After Cato and Reed were burned at the stake, “it didn’t stop there,” McCollar said. “That same body, for 30 days, for the month of August, went on to terrorize this community, and they didn’t lynch not one, not two, but three individuals. They beat and whipped people in this community. That is wrong, and that is what we are addressing.

“We’re not saying what happened to the Hodges family is excused by any act, but what we’re saying is the lynching that occurred in this community of those nine souls and other individuals that we can’t even identify was wrong,” he continued.

McCollar noted that Germany has memorials reflecting on the Nazi period and acknowledging that “what occurred to our Jewish brothers and sisters was wrong.”

 

Fact checking

Mull, saying he did not want to be misquoted, handed a copy of his remarks to the reporter after the meeting. In a second paragraph, which he had also recited to the mayor and council, Mull said “Charles Darwin had a good handle on the current woke culture” and recited what he indicated was a quote from Darwin:

“At some stage, the human species will divide. Whilst most will continue to evolve, a minority of these lacking the intellectual capacity of thought, will develop as a sub-species, being easily led, form into packs attempting to control the majority. They will deny biology, attempt to undo the centuries of human development by re-writing history and gradually reverting to their primate origins. …”

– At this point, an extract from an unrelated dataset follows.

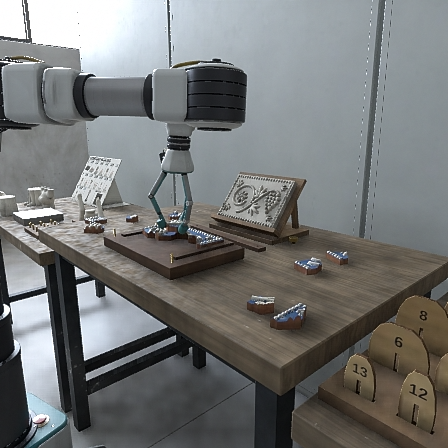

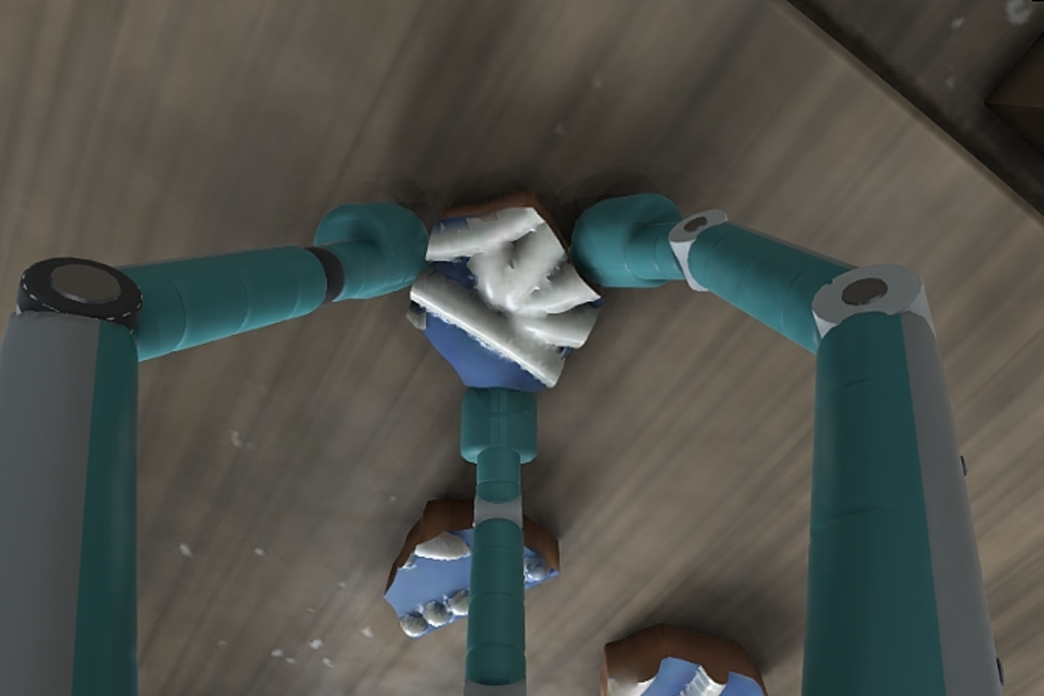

But PolitiFact, the fact-checking website operated by the Poynter Institute, in a check of this quote dated March 22 from a March 15 Facebook post that referred to it as “WOKE explained by Darwin,” judged it false as a Darwin quote. PolitiFact contributing writer Ciara O’Rourke stated that the quote doesn’t appear in any of five books or a series of essays by Darwin and that PoliFact couldn’t find other evidence of it online.

However, Webster was correct about George Soros, a well-known billionaire contributor to progressive or liberal causes, being a supporter of EJI. The New York Times reported July 13, 2020, that the Open Society Foundations, which Soros founded, was investing $220 million to programs aimed at achieving racial equality in the United States, including EJI.